I'm with Lisbeth on this one.  I too worked in financial for a long time.  I have no love for the people at the top of the financial world, but letting them twist slowly in the wind would be cutting off our nose to spite our face.

Think of this as Enron only it's the entire US financial system.  Enron's game worked as long as long as the markets believed that their financial assts were accuratly valued and continued to lend money to keep the game going.  The collapsed happened when someone woke up and realized that there were no markets for their long term oil futures contracts and thus no value to them.  Enron very quickly collapsed when they were no longer able to raise capitol and keep the ball rolling.

That's very much like what's happening in US credit markets now.  The toxic waste tranches of the mortgage suddenly had no value and many financial institutes, like WaMu, were no longer credit worthy.  I think the Administration hoped that the markets would work themselves out slowly over a period of time or at least until Bush was no longer there to blame it on.  Alas, they were wrong. 

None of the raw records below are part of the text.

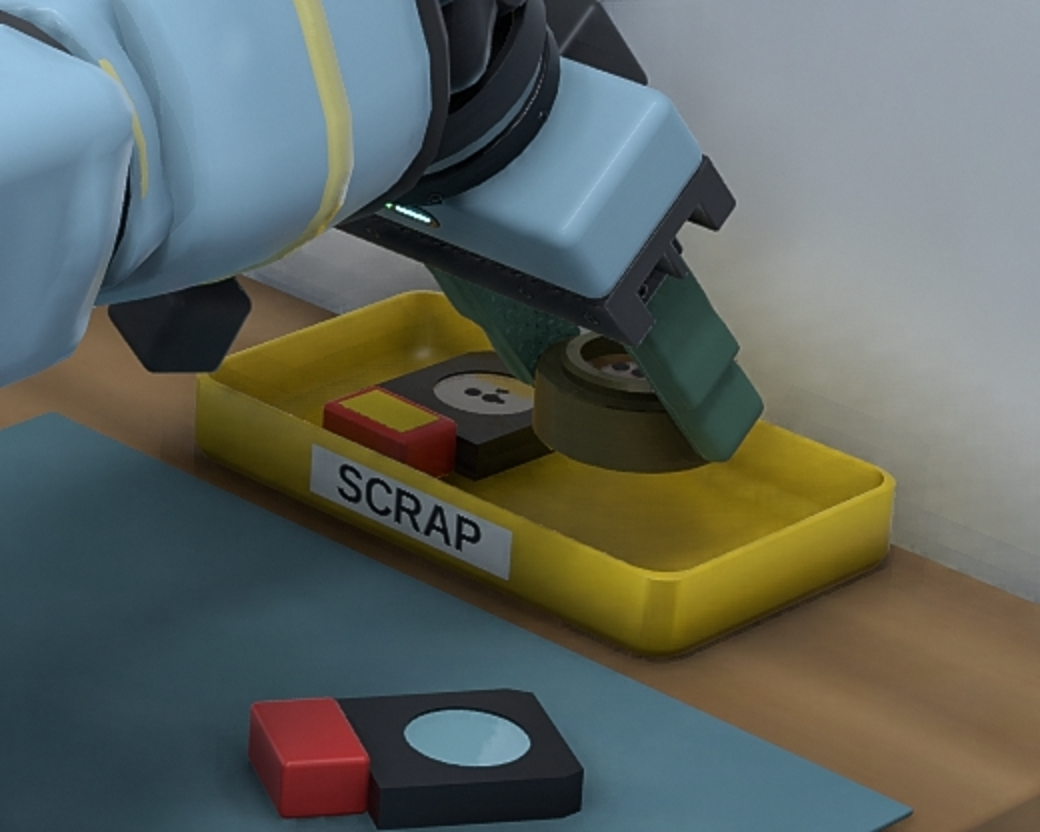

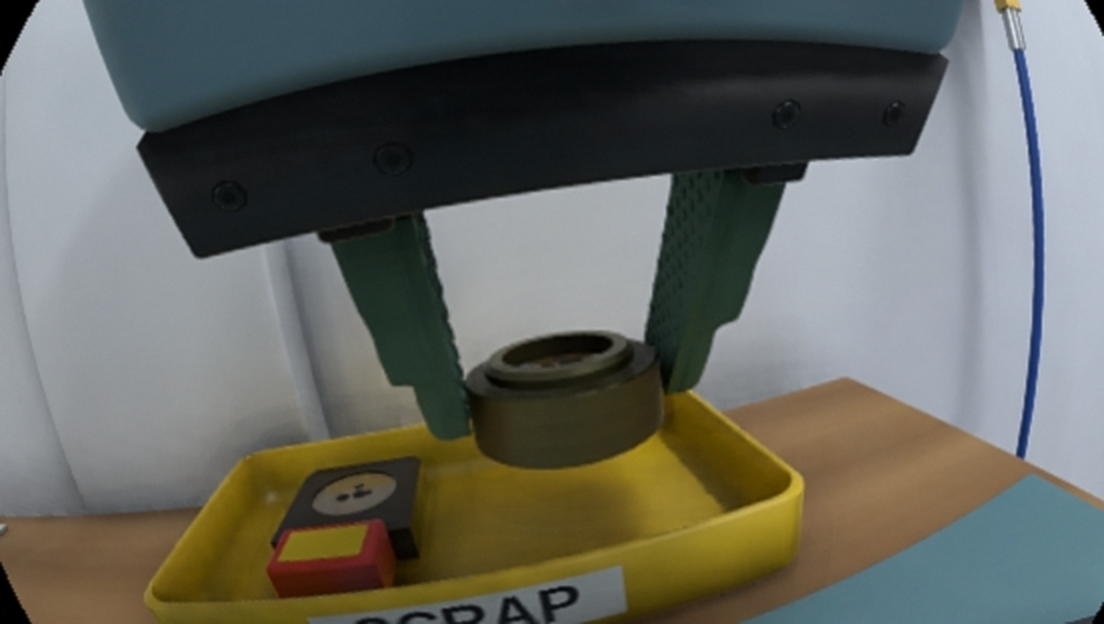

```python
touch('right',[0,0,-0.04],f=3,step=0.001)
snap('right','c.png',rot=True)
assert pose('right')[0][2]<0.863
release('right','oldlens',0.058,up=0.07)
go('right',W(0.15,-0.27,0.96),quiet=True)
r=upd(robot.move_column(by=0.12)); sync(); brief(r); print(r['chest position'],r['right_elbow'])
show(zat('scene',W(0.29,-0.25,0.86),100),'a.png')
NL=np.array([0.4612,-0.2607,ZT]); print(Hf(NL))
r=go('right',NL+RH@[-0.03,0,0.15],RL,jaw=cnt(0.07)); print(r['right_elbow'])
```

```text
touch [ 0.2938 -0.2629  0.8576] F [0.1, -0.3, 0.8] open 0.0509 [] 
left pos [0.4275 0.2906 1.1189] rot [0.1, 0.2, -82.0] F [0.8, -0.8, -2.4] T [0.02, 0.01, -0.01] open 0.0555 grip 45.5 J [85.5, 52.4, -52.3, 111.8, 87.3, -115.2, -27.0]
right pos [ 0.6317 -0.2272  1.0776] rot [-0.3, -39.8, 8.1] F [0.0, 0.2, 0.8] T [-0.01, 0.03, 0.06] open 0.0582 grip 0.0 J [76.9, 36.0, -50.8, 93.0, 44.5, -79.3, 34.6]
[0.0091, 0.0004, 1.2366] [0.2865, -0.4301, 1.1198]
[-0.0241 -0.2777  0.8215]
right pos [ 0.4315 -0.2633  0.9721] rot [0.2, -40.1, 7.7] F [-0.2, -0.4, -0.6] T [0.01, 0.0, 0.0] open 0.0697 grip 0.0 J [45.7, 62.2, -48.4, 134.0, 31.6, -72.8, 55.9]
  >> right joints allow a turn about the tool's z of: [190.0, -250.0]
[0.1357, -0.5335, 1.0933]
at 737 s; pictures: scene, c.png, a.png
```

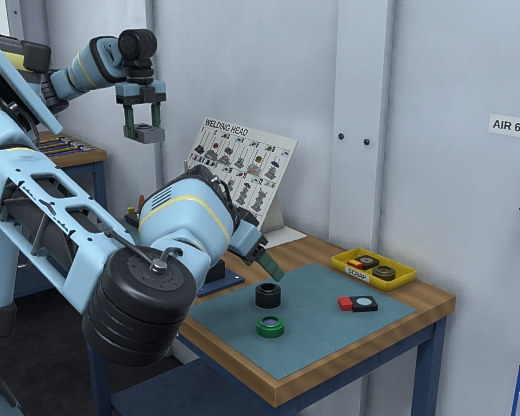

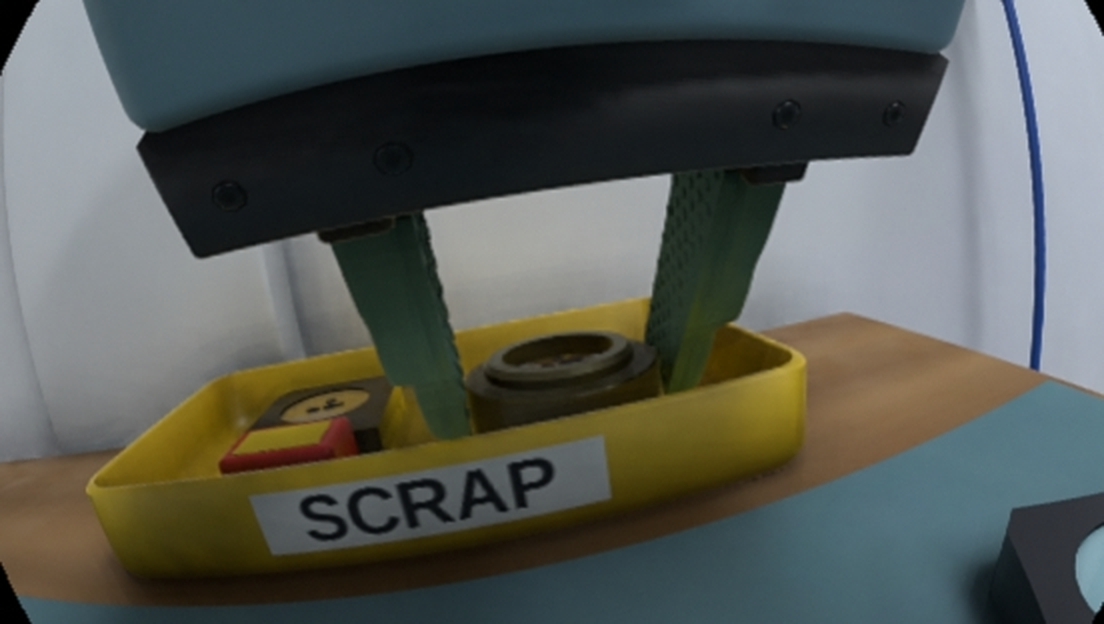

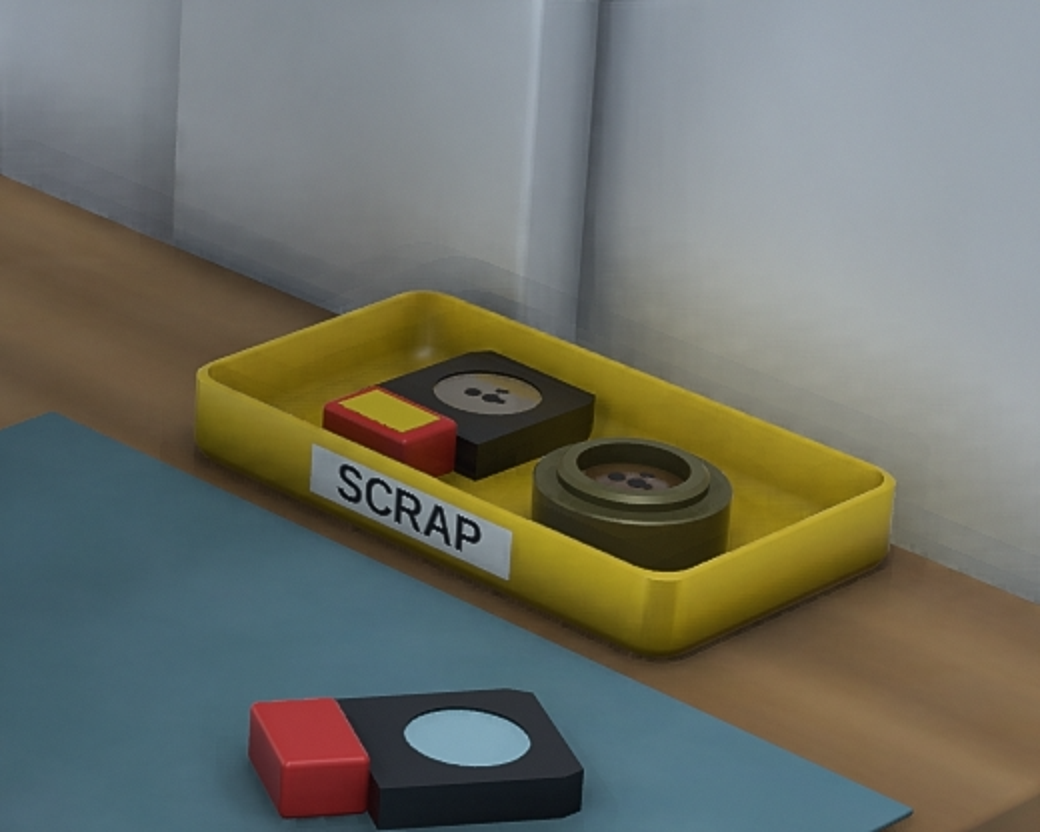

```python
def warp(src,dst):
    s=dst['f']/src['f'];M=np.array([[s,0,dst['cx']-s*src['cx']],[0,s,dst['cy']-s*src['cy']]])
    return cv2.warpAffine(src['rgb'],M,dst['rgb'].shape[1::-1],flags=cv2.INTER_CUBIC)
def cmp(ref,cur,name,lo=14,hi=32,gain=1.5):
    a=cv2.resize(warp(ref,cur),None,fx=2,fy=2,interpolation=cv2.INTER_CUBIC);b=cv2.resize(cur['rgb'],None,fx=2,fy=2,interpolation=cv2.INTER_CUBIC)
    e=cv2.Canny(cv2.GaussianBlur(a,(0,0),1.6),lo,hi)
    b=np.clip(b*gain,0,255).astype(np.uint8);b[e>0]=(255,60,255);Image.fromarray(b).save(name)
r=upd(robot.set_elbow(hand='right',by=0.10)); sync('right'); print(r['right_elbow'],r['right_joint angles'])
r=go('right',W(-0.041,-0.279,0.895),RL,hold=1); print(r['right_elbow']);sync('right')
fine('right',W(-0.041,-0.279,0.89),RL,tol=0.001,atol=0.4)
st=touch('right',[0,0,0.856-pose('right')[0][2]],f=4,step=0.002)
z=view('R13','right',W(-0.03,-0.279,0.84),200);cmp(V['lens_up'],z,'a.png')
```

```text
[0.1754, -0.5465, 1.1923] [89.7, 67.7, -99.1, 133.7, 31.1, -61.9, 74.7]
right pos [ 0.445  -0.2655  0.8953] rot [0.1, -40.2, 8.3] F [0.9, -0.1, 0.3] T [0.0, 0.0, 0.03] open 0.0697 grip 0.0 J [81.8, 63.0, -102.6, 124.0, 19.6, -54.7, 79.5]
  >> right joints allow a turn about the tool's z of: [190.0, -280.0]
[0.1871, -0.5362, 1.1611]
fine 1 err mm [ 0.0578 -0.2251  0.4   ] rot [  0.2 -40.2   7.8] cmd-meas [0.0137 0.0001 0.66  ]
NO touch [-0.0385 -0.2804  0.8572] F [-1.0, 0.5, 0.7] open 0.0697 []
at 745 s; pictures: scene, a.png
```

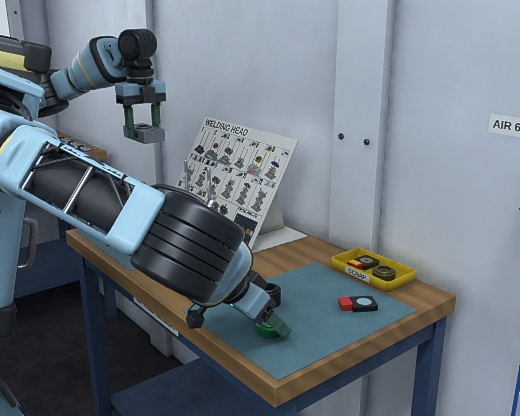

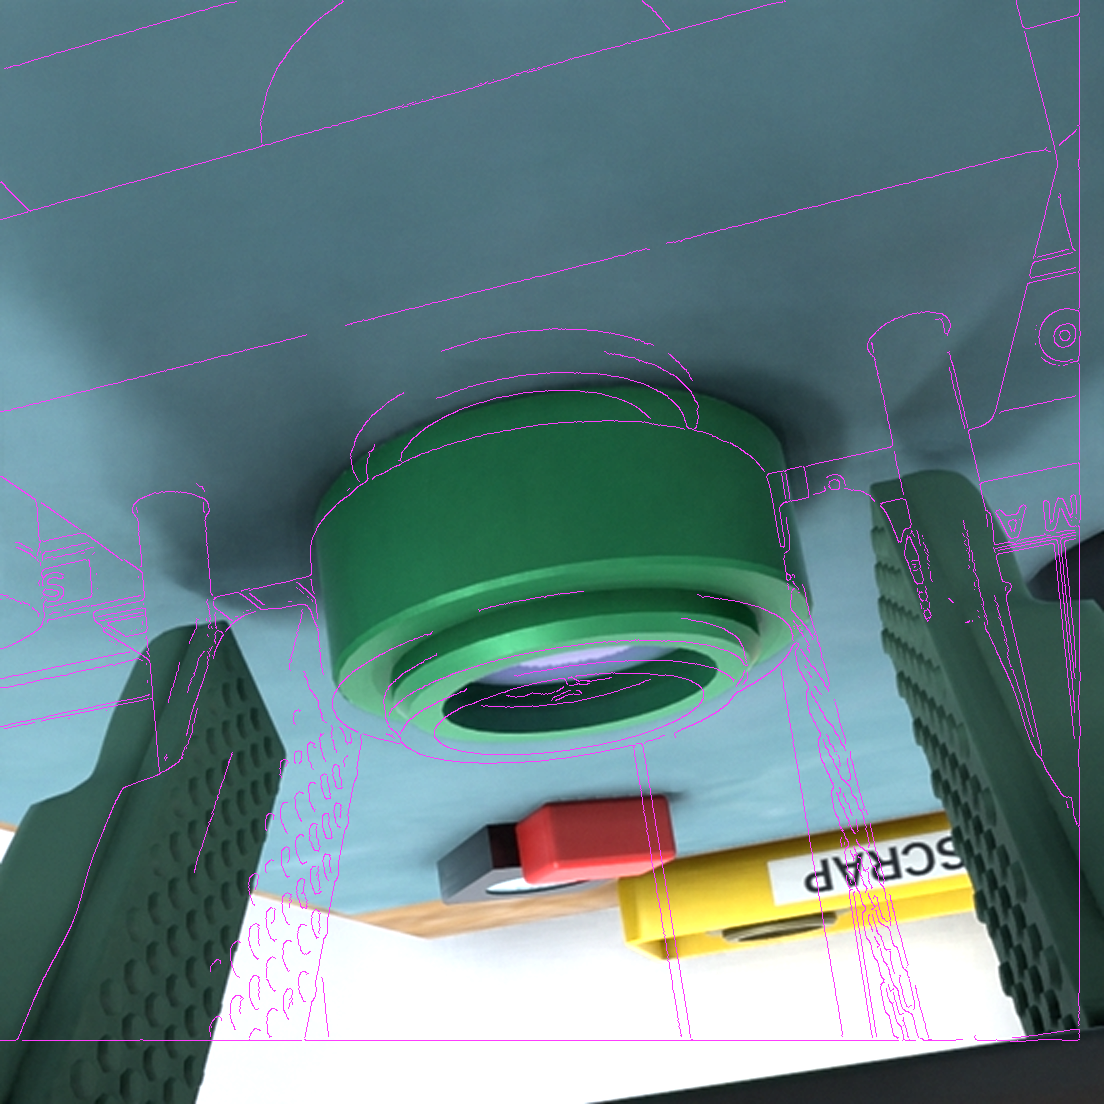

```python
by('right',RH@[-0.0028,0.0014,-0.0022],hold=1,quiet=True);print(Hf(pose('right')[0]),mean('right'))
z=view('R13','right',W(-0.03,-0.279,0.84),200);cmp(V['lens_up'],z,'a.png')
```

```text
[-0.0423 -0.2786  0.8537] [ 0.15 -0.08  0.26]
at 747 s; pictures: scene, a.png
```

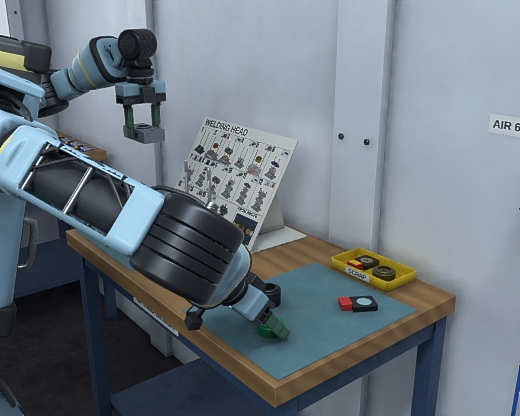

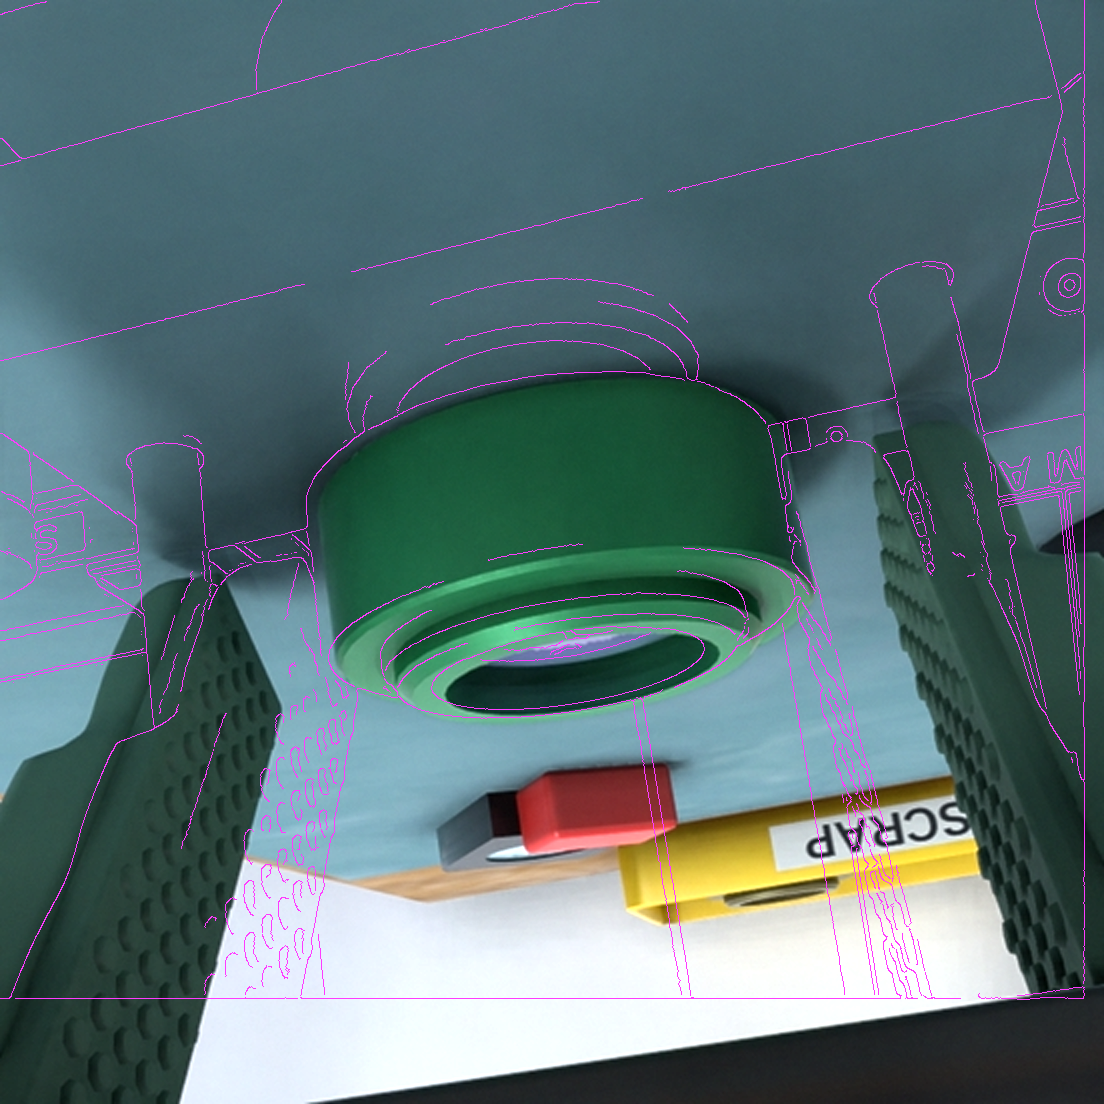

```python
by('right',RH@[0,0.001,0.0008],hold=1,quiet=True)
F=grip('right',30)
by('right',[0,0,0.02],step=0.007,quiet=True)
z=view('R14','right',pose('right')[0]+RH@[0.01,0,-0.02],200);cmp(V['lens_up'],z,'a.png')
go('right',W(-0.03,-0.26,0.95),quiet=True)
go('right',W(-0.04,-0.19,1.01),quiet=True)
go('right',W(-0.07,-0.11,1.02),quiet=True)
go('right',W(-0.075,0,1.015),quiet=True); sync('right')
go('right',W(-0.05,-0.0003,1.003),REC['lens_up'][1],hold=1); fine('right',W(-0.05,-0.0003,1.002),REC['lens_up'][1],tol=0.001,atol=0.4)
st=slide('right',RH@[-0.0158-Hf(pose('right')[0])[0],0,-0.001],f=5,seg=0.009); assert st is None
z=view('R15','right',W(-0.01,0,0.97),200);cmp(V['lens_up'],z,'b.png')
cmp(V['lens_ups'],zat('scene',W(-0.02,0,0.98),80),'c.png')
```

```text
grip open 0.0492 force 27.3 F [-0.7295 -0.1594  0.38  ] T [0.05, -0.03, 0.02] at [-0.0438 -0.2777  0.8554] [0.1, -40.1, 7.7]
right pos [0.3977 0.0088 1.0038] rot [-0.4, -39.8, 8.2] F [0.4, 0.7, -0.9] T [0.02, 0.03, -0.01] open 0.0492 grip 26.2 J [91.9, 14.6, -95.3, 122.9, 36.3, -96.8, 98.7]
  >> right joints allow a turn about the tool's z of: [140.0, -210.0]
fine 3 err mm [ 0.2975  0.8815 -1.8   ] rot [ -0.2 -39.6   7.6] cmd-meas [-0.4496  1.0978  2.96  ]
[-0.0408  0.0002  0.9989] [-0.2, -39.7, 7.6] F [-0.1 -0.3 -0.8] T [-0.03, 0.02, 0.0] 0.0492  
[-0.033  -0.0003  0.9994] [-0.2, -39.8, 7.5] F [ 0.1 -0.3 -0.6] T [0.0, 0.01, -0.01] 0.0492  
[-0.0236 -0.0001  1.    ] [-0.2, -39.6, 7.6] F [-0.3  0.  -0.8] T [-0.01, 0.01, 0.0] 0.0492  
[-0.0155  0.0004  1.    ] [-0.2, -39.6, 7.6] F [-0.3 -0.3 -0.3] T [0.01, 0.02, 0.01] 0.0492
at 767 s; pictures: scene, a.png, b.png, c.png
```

Bear Sterns is a player that I especially loath as they were duplicitous cheating bastards!  But what they really did wrong was get too far out in front of the curve.  Hedge funds, the source of their demise are designed to perform inversely to the market.  They were right about the market direction, they just thought the shock would come sooner than it did.

If we did nothing the markets would eventually right themselves but it would be over a period of several years accompanied by general economic decline.  "In the long run we're all dead" JM Keyenes

So, I agree that $700 billion blank check in the hands of Paulson is way to much and in fact, one of the proposals, $250 billion with Congressional oversight and Federal guarantees (insurance) of bank debt sounds pretty good.  Especially if it's accompanied with relief for beleaguered homeowners.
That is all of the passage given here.